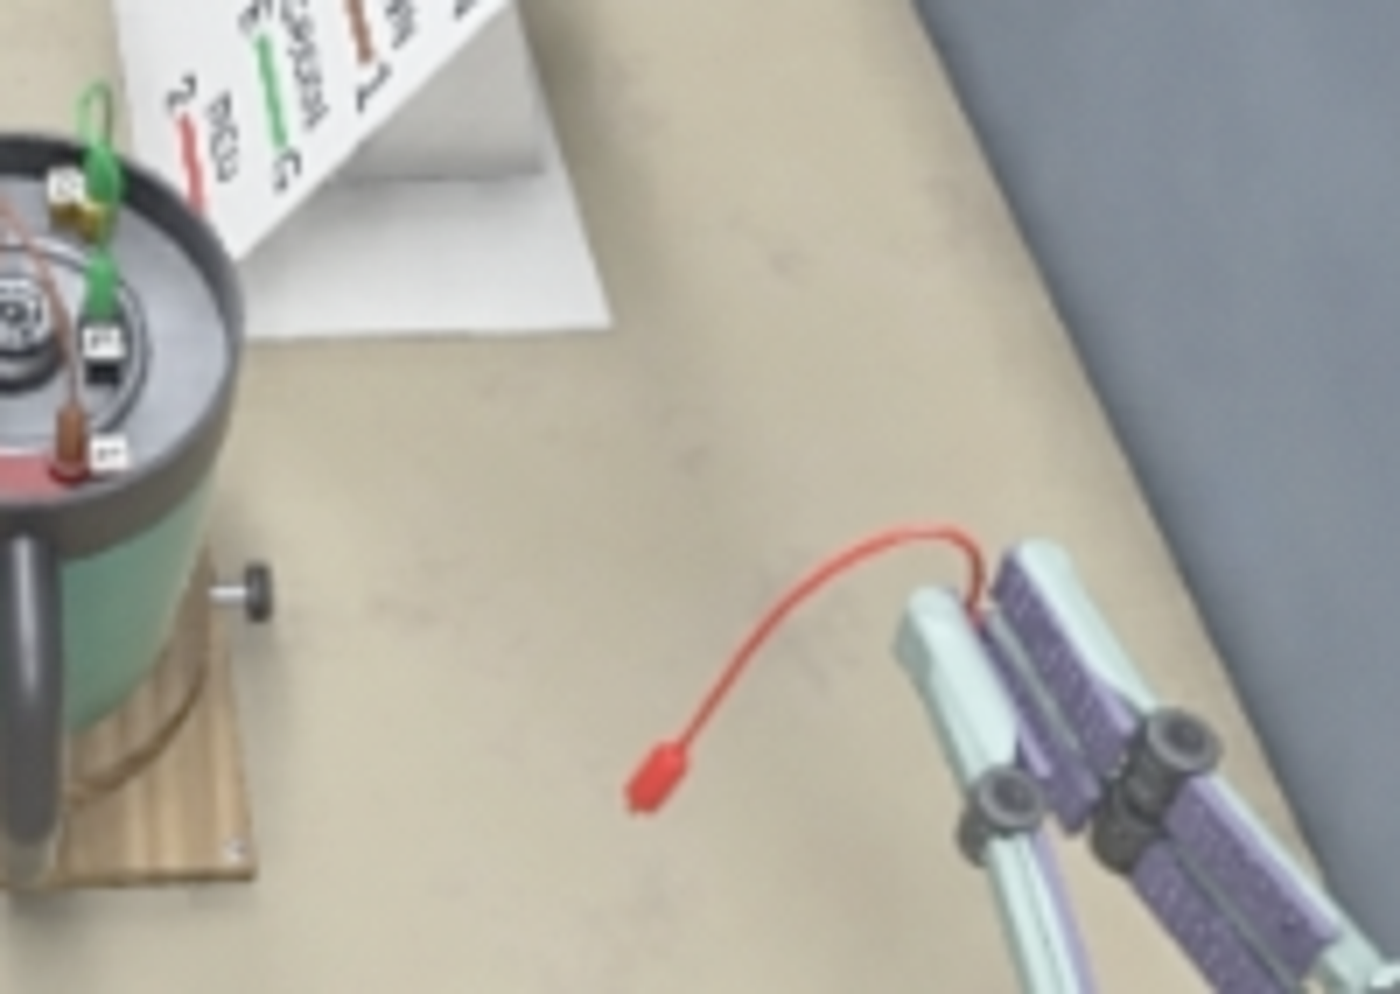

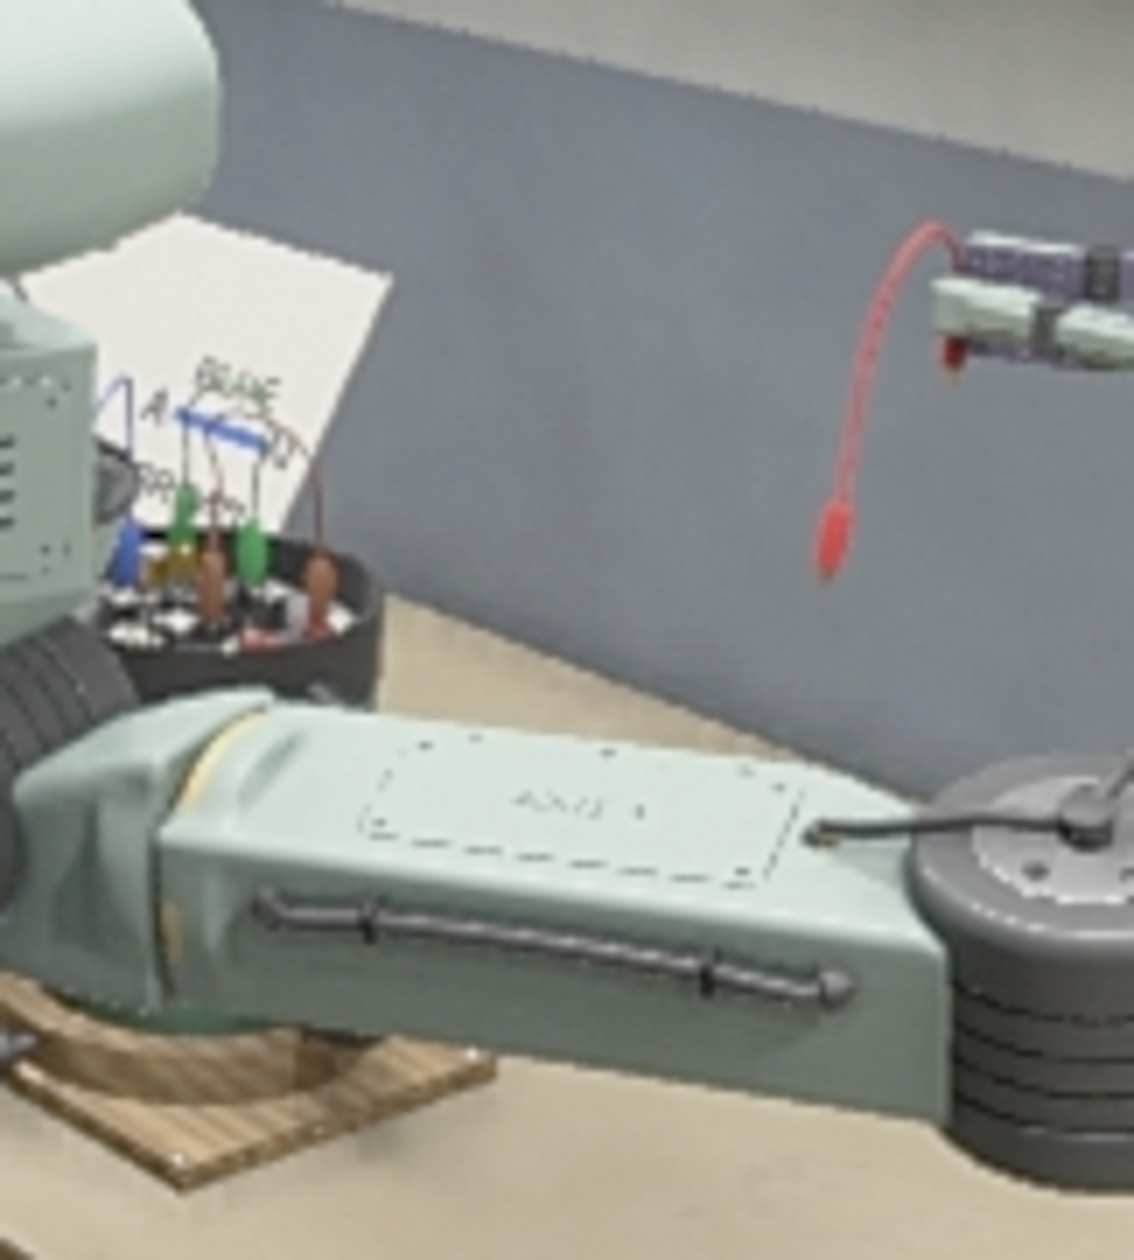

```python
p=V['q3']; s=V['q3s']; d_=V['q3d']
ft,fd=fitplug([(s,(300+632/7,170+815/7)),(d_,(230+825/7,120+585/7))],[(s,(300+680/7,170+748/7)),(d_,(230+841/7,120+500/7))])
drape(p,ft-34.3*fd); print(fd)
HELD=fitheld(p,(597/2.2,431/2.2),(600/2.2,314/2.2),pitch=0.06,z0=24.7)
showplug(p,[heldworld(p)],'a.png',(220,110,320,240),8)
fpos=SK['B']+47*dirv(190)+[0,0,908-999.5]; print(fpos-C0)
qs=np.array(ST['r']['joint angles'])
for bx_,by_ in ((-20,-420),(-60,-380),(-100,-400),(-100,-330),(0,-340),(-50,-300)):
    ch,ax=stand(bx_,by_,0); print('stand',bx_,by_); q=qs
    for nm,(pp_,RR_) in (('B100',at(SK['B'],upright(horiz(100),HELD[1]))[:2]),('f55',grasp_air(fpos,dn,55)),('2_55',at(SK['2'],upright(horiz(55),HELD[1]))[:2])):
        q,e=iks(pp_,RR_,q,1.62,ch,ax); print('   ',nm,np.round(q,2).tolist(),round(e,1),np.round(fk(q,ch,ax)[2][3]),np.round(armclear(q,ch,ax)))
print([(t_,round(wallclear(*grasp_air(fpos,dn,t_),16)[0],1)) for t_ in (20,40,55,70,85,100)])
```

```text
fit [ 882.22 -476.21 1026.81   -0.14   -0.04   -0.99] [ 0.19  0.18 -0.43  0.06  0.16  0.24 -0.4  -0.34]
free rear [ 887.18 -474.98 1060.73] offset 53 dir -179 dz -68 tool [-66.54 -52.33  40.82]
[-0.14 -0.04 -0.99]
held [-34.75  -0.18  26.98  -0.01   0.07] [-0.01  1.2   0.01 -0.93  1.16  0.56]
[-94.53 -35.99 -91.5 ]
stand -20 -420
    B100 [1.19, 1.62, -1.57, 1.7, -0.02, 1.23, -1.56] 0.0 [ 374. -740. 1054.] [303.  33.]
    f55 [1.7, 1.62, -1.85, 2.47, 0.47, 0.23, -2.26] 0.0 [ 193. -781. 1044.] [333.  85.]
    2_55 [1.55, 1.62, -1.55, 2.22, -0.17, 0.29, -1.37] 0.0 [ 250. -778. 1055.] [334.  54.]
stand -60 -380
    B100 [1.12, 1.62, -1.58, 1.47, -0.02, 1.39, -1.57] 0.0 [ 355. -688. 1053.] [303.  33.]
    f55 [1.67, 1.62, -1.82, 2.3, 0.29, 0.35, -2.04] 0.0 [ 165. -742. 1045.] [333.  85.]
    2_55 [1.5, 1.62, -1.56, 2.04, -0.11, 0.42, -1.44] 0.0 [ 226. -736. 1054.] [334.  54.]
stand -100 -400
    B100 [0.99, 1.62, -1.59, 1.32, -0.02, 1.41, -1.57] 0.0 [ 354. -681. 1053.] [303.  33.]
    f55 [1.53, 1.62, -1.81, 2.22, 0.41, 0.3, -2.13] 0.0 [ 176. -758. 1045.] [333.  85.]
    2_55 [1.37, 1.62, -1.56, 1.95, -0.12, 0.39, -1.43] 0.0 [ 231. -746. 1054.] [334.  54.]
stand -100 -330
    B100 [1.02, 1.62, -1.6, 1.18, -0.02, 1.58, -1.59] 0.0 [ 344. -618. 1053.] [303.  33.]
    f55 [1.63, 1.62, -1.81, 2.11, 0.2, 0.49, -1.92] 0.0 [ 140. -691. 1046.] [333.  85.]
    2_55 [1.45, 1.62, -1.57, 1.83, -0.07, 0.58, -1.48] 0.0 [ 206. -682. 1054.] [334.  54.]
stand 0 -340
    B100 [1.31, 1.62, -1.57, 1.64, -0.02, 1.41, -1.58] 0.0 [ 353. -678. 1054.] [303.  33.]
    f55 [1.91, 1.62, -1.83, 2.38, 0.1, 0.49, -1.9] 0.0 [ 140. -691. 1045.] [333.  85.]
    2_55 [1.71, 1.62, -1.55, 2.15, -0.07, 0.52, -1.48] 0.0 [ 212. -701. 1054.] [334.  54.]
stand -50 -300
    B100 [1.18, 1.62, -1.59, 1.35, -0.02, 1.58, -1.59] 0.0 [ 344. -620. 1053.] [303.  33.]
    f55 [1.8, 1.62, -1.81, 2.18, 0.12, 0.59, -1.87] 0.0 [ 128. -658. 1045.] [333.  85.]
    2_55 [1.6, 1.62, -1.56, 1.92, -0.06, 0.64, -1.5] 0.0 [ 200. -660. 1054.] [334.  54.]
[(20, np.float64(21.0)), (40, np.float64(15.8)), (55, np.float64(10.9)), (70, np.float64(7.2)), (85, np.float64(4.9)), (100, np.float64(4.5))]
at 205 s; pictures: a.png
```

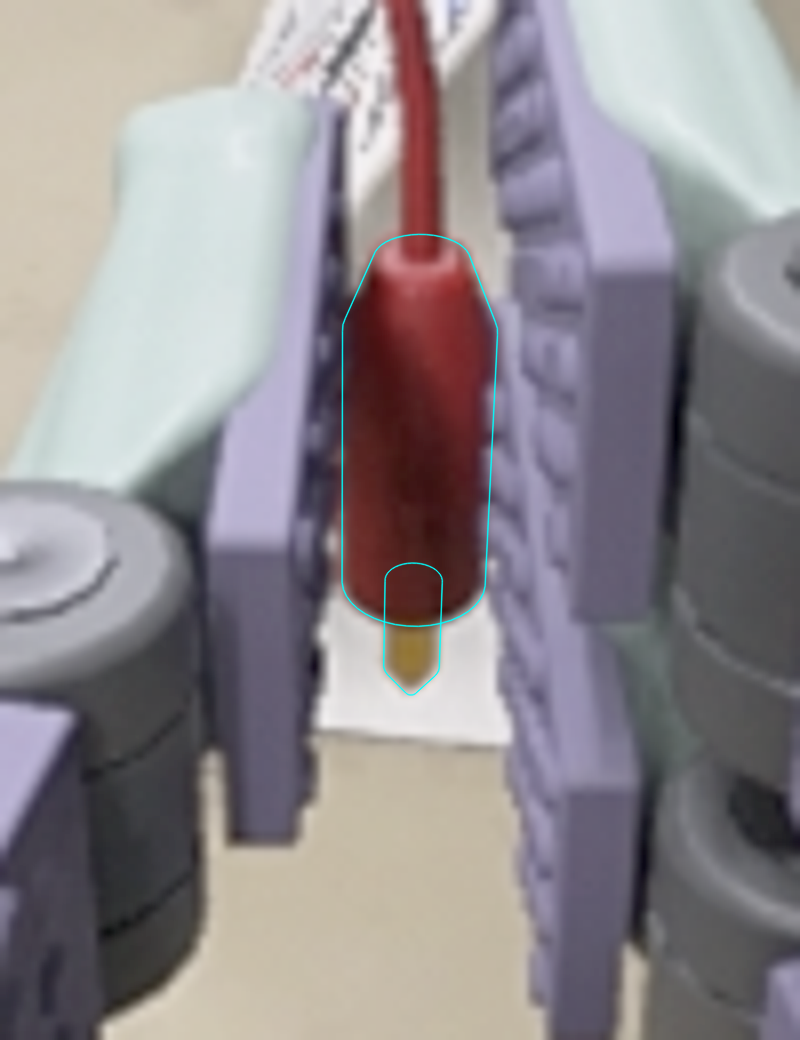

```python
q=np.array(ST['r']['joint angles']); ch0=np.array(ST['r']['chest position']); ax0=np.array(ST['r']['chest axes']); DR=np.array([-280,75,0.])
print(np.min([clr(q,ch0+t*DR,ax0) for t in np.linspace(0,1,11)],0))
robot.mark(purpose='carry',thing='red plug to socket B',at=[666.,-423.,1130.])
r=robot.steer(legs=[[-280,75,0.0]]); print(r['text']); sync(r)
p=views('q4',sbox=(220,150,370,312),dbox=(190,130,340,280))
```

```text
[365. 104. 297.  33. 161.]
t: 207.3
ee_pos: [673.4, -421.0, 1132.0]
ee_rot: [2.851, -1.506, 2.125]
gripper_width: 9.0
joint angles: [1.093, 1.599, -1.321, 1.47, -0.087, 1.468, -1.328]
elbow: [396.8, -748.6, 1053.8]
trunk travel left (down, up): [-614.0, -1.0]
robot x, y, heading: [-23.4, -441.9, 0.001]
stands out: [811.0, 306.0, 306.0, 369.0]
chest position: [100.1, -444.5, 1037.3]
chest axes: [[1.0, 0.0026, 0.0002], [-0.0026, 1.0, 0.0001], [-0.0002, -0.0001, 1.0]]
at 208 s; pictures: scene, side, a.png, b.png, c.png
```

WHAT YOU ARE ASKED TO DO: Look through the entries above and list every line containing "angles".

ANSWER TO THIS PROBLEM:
qs=np.array(ST['r']['joint angles'])
q=np.array(ST['r']['joint angles']); ch0=np.array(ST['r']['chest position']); ax0=np.array(ST['r']['chest axes']); DR=np.array([-280,75,0.])
joint angles: [1.093, 1.599, -1.321, 1.47, -0.087, 1.468, -1.328]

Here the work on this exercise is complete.